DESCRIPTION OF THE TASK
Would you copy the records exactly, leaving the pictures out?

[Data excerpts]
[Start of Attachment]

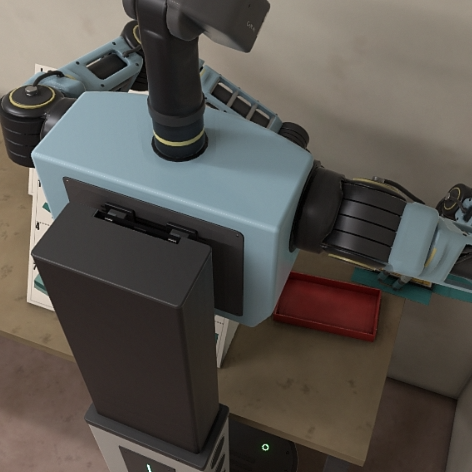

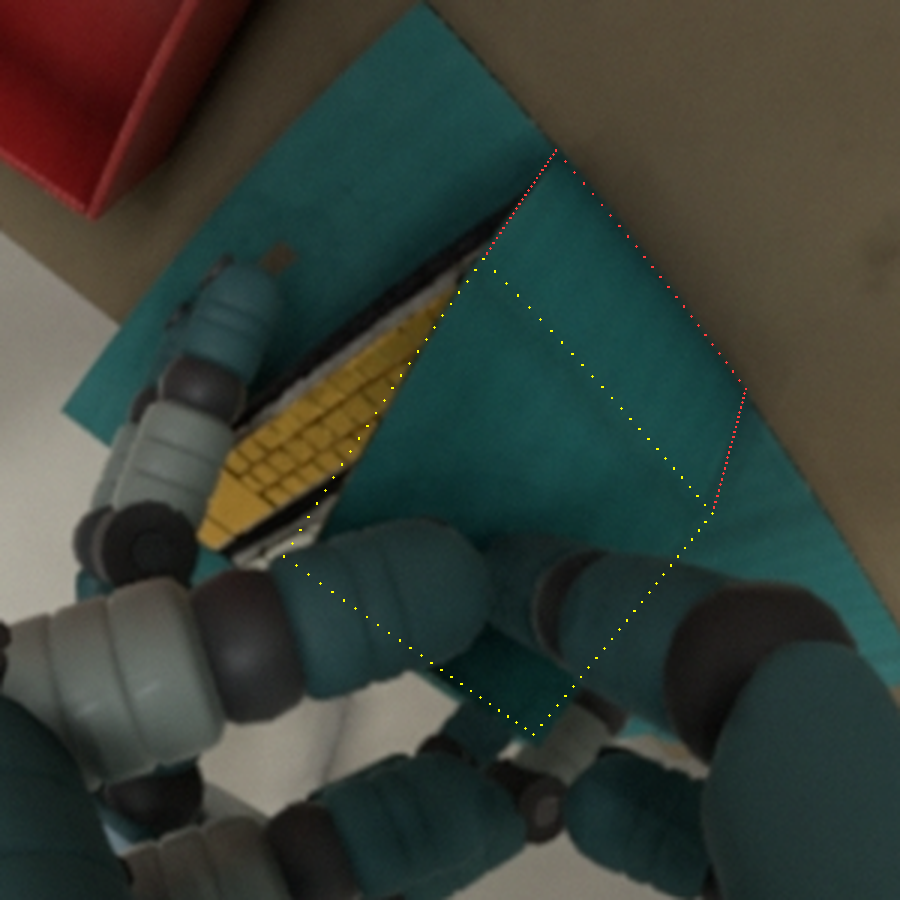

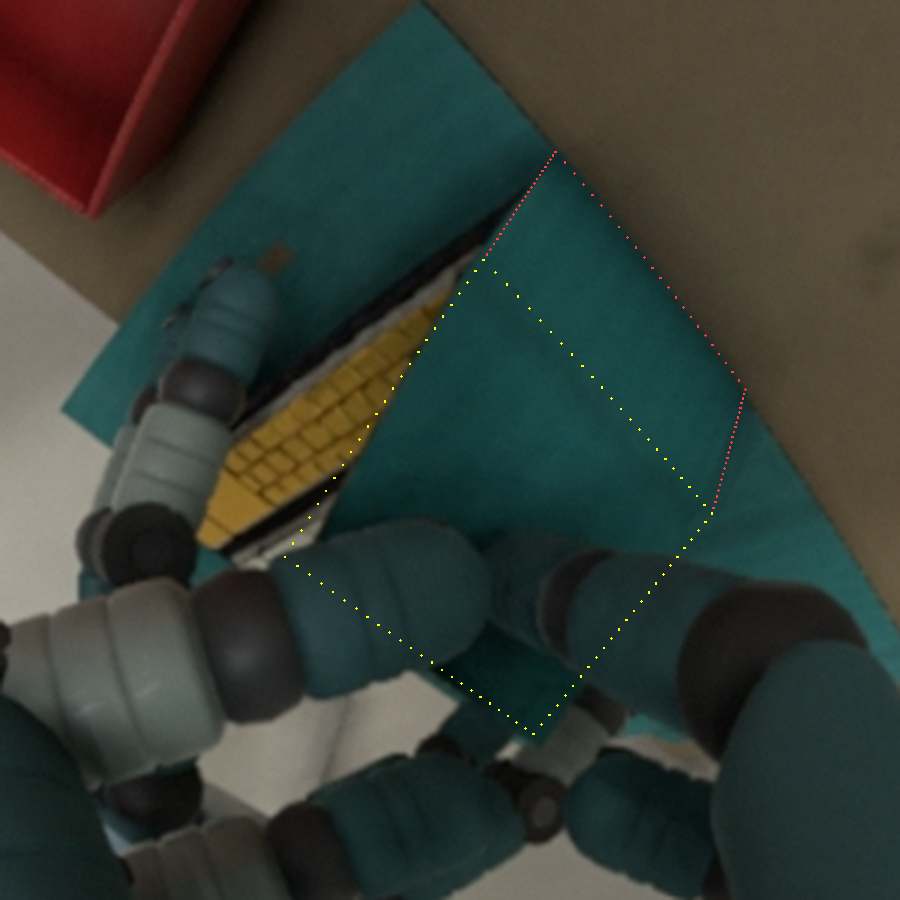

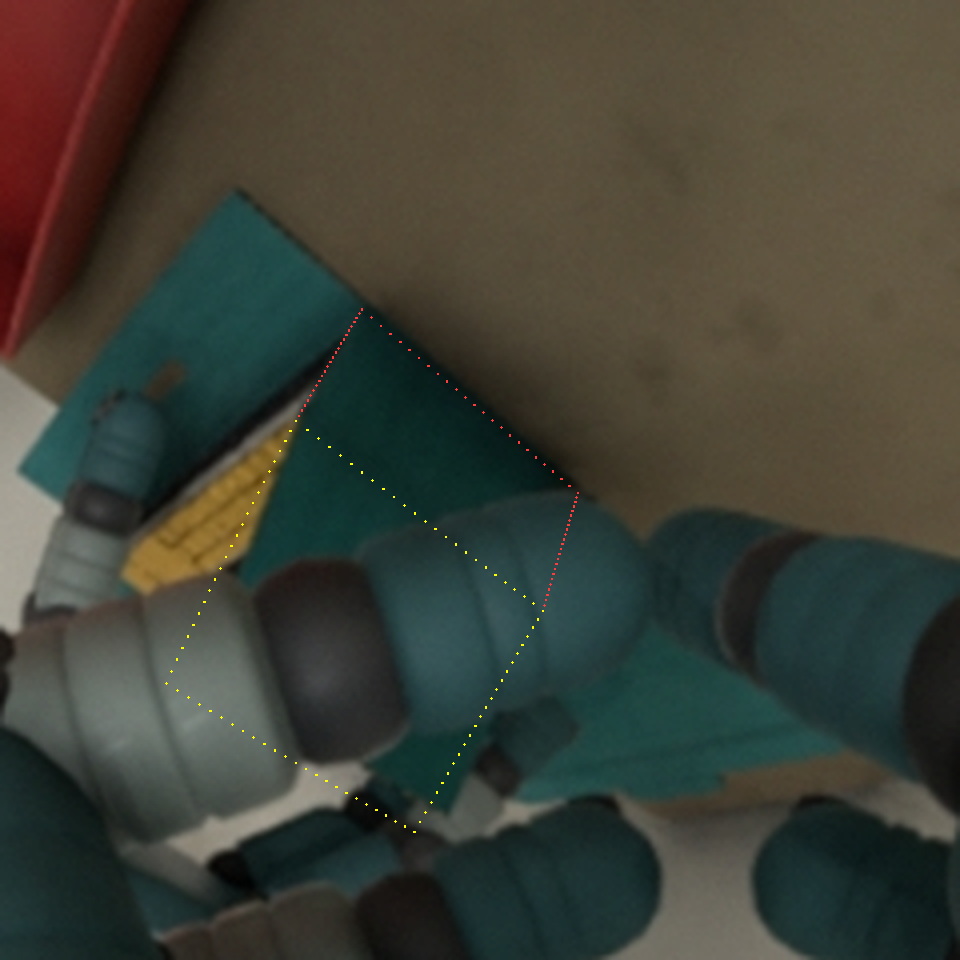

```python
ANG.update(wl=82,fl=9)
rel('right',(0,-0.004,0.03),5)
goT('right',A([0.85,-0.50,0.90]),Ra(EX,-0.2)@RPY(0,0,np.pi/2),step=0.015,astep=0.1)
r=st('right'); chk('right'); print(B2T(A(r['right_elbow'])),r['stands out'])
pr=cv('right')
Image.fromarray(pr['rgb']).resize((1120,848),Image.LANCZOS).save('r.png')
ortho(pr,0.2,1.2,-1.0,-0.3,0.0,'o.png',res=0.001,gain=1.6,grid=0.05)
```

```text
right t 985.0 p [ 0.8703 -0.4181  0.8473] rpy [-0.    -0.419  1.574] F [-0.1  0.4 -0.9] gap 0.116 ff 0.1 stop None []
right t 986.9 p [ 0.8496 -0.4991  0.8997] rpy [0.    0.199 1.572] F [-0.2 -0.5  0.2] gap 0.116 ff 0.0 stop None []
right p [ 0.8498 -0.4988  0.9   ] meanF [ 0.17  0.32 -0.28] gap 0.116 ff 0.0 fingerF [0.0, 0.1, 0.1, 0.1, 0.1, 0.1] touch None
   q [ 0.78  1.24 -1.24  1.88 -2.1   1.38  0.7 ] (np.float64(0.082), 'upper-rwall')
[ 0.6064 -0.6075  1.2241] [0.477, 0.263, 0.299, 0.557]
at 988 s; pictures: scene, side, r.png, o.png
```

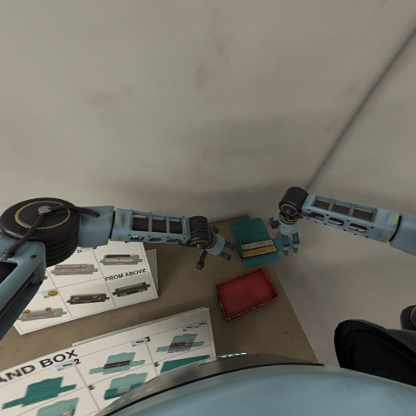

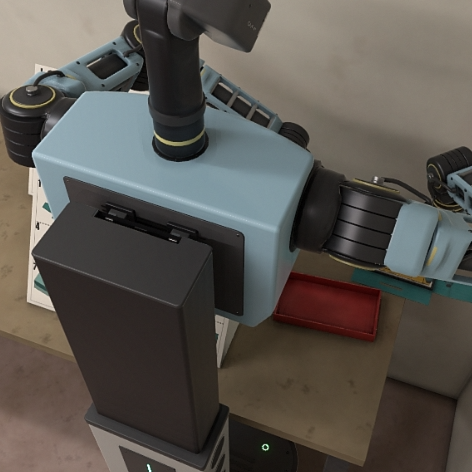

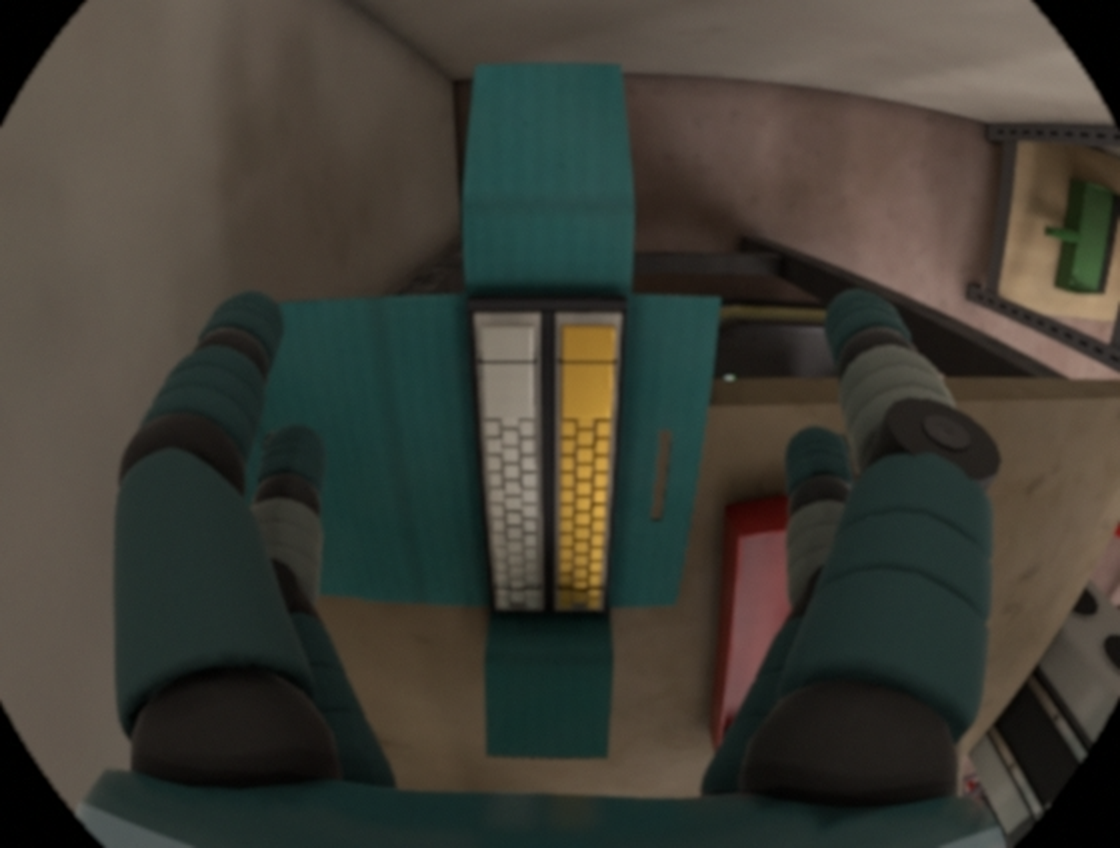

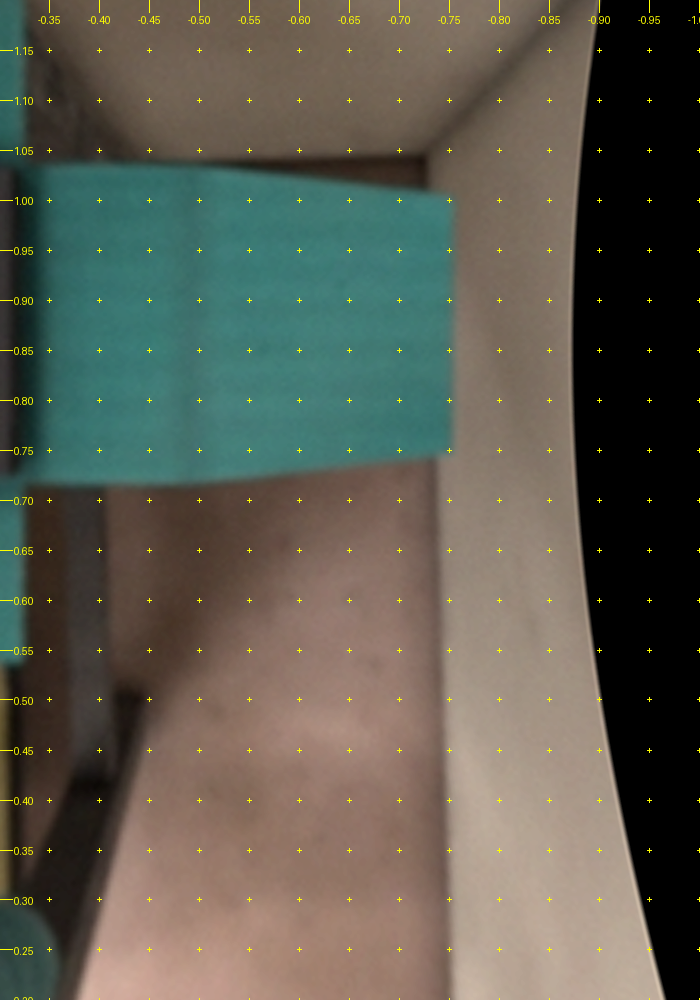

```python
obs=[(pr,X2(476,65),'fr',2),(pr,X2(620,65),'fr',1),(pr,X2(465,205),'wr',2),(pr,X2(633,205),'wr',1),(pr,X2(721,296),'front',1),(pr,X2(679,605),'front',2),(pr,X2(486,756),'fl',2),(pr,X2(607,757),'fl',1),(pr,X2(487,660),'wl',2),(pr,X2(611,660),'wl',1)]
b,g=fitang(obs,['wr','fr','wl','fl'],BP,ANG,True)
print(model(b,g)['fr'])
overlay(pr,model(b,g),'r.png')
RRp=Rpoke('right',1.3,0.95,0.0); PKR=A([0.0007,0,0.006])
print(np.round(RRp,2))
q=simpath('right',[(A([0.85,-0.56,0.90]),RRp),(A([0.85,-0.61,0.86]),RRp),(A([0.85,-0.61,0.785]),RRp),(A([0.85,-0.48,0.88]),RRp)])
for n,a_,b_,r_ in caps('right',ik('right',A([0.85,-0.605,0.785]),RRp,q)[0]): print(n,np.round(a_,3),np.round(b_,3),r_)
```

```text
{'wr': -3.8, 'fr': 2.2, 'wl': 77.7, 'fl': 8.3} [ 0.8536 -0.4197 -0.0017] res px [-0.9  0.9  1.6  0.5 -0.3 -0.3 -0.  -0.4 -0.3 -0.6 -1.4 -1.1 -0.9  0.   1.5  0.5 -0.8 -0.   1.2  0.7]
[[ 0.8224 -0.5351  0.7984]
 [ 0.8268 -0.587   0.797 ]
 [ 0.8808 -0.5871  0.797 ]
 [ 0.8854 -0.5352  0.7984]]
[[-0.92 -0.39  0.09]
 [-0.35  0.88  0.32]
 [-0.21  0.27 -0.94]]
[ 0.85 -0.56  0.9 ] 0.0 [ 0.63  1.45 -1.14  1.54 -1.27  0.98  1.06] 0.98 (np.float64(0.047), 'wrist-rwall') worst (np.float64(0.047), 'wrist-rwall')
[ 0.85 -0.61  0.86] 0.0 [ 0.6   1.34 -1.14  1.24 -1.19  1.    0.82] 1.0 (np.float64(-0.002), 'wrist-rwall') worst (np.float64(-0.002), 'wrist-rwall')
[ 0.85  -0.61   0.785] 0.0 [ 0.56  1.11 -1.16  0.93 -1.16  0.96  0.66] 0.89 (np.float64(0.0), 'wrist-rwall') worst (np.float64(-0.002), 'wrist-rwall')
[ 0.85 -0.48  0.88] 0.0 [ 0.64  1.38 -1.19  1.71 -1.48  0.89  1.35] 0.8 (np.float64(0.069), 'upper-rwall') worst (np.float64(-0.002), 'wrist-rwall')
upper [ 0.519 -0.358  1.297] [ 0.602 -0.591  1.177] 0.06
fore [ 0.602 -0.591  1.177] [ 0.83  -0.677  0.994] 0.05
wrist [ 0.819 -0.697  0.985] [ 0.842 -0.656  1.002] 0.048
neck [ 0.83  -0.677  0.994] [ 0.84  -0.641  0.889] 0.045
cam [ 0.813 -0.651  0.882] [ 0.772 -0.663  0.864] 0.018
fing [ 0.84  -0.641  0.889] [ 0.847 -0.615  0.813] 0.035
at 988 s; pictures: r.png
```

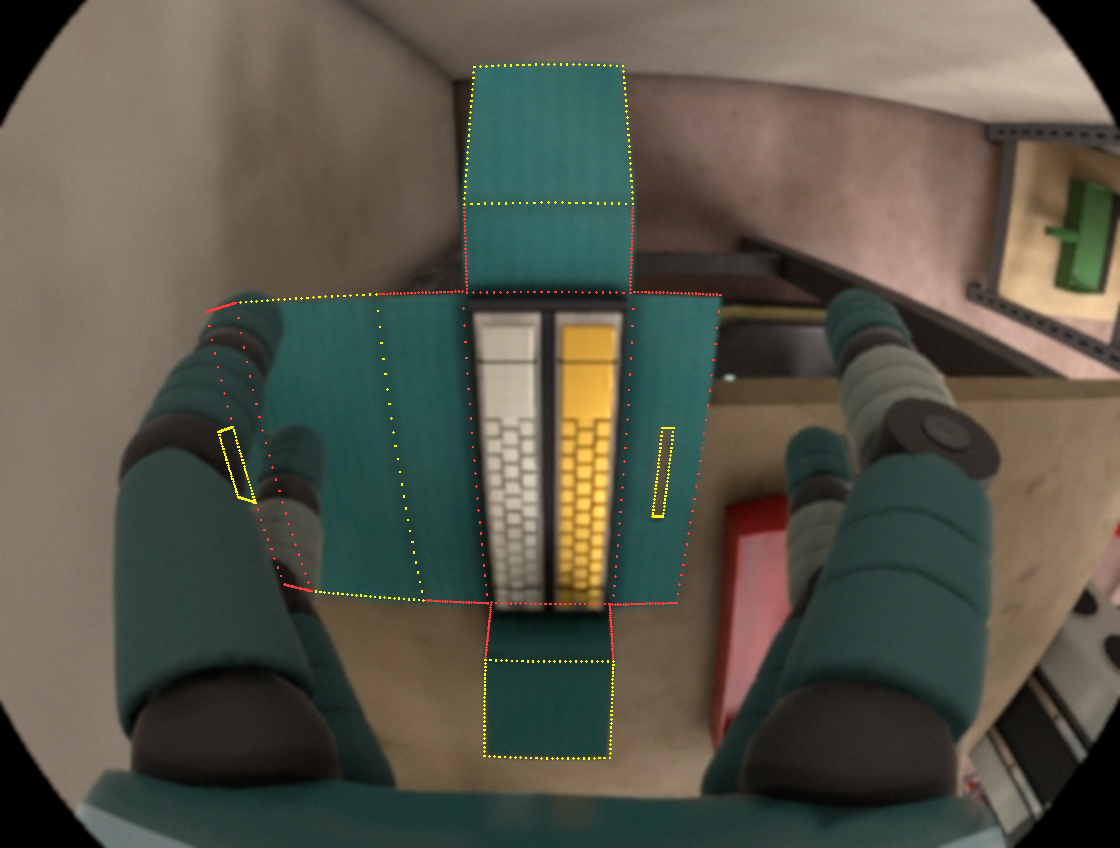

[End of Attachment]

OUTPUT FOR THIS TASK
```python
ANG.update(wl=82,fl=9)
rel('right',(0,-0.004,0.03),5)
goT('right',A([0.85,-0.50,0.90]),Ra(EX,-0.2)@RPY(0,0,np.pi/2),step=0.015,astep=0.1)
r=st('right'); chk('right'); print(B2T(A(r['right_elbow'])),r['stands out'])
pr=cv('right')
Image.fromarray(pr['rgb']).resize((1120,848),Image.LANCZOS).save('r.png')
ortho(pr,0.2,1.2,-1.0,-0.3,0.0,'o.png',res=0.001,gain=1.6,grid=0.05)
```

```text
right t 985.0 p [ 0.8703 -0.4181  0.8473] rpy [-0.    -0.419  1.574] F [-0.1  0.4 -0.9] gap 0.116 ff 0.1 stop None []
right t 986.9 p [ 0.8496 -0.4991  0.8997] rpy [0.    0.199 1.572] F [-0.2 -0.5  0.2] gap 0.116 ff 0.0 stop None []
right p [ 0.8498 -0.4988  0.9   ] meanF [ 0.17  0.32 -0.28] gap 0.116 ff 0.0 fingerF [0.0, 0.1, 0.1, 0.1, 0.1, 0.1] touch None
   q [ 0.78  1.24 -1.24  1.88 -2.1   1.38  0.7 ] (np.float64(0.082), 'upper-rwall')
[ 0.6064 -0.6075  1.2241] [0.477, 0.263, 0.299, 0.557]
at 988 s; pictures: scene, side, r.png, o.png
```





```python
obs=[(pr,X2(476,65),'fr',2),(pr,X2(620,65),'fr',1),(pr,X2(465,205),'wr',2),(pr,X2(633,205),'wr',1),(pr,X2(721,296),'front',1),(pr,X2(679,605),'front',2),(pr,X2(486,756),'fl',2),(pr,X2(607,757),'fl',1),(pr,X2(487,660),'wl',2),(pr,X2(611,660),'wl',1)]
b,g=fitang(obs,['wr','fr','wl','fl'],BP,ANG,True)
print(model(b,g)['fr'])
overlay(pr,model(b,g),'r.png')
RRp=Rpoke('right',1.3,0.95,0.0); PKR=A([0.0007,0,0.006])
print(np.round(RRp,2))
q=simpath('right',[(A([0.85,-0.56,0.90]),RRp),(A([0.85,-0.61,0.86]),RRp),(A([0.85,-0.61,0.785]),RRp),(A([0.85,-0.48,0.88]),RRp)])
for n,a_,b_,r_ in caps('right',ik('right',A([0.85,-0.605,0.785]),RRp,q)[0]): print(n,np.round(a_,3),np.round(b_,3),r_)
```

```text
{'wr': -3.8, 'fr': 2.2, 'wl': 77.7, 'fl': 8.3} [ 0.8536 -0.4197 -0.0017] res px [-0.9  0.9  1.6  0.5 -0.3 -0.3 -0.  -0.4 -0.3 -0.6 -1.4 -1.1 -0.9  0.   1.5  0.5 -0.8 -0.   1.2  0.7]
[[ 0.8224 -0.5351  0.7984]
 [ 0.8268 -0.587   0.797 ]
 [ 0.8808 -0.5871  0.797 ]
 [ 0.8854 -0.5352  0.7984]]
[[-0.92 -0.39  0.09]
 [-0.35  0.88  0.32]
 [-0.21  0.27 -0.94]]
[ 0.85 -0.56  0.9 ] 0.0 [ 0.63  1.45 -1.14  1.54 -1.27  0.98  1.06] 0.98 (np.float64(0.047), 'wrist-rwall') worst (np.float64(0.047), 'wrist-rwall')
[ 0.85 -0.61  0.86] 0.0 [ 0.6   1.34 -1.14  1.24 -1.19  1.    0.82] 1.0 (np.float64(-0.002), 'wrist-rwall') worst (np.float64(-0.002), 'wrist-rwall')
[ 0.85  -0.61   0.785] 0.0 [ 0.56  1.11 -1.16  0.93 -1.16  0.96  0.66] 0.89 (np.float64(0.0), 'wrist-rwall') worst (np.float64(-0.002), 'wrist-rwall')
[ 0.85 -0.48  0.88] 0.0 [ 0.64  1.38 -1.19  1.71 -1.48  0.89  1.35] 0.8 (np.float64(0.069), 'upper-rwall') worst (np.float64(-0.002), 'wrist-rwall')
upper [ 0.519 -0.358  1.297] [ 0.602 -0.591  1.177] 0.06
fore [ 0.602 -0.591  1.177] [ 0.83  -0.677  0.994] 0.05
wrist [ 0.819 -0.697  0.985] [ 0.842 -0.656  1.002] 0.048
neck [ 0.83  -0.677  0.994] [ 0.84  -0.641  0.889] 0.045
cam [ 0.813 -0.651  0.882] [ 0.772 -0.663  0.864] 0.018
fing [ 0.84  -0.641  0.889] [ 0.847 -0.615  0.813] 0.035
at 988 s; pictures: r.png
```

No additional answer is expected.